日本人が最も多く罹るがん、それが胃がんです。しかし、がんによる死亡者数の第1位は肺がんなのです。つまり胃がんは、肺がんに比べると生存率の高いがんでもあります。胃がんの生存率は、がんの深さや転移の状況によって変わります。そして、その目安になるのがステージです。
今回は、 胃がん の ステージ の症状や治療法について分かり易く説明します。
ステージ別の胃がんの症状と治療法
ステージ1
最も生存率が高いのはステージ1で、いわゆる「早期がん」ですね。1A期はがんが粘膜下層でとどまっていてリンパ節への転移が無い状態です。1B期はリンパ節に若干の転移があり、A期が進行した状態です。
しかし厄介なことにがんが然程進行していない分、自覚症状が殆ど無いのです。なので、素人がこの段階で胃がんの兆候を発見するのは非常に困難です。敢えて症状を挙げるとするなら、下記の症状です。
- 吐き気
- 食欲不振
- ゲップがよく出る
- 貧血気味
しかし、これらの症状から胃がんの兆候を連想する人はほとんどいないでしょう。ですので、定期的に胃がんの検診を受けることが必要なのです。

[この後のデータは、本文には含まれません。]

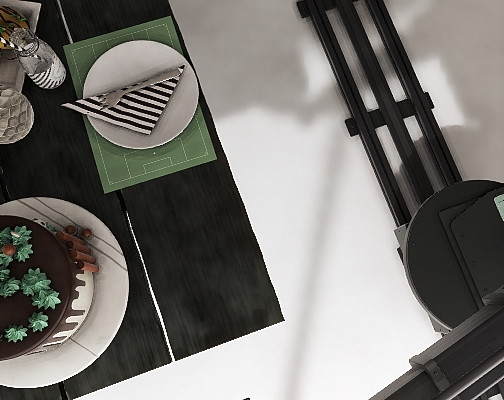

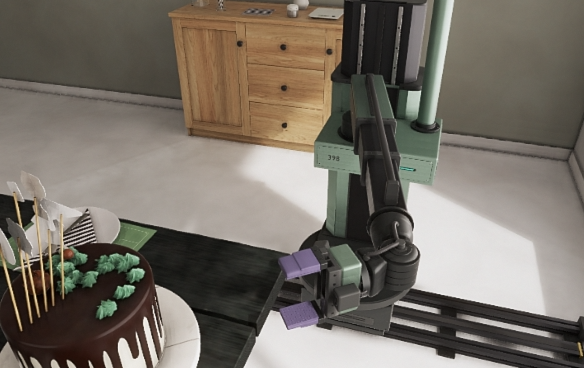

ステージ1の治療法としては、1A期では外科的な手術ではなく、内視鏡による処置が一般的です。1B期になると胃の3分の2を切除し、リンパ節転移がある場合は周りのリンパ節も切除する外科手術が必要になります。
ステージ2
ステージ2の段階になると、「進行がん」になります。2A期はリンパ節転移がなく、がんが胃の筋層もしくは漿膜下層にとどまっている状態。2Bになると、リンパ節に1~2個程度の転移がある状態。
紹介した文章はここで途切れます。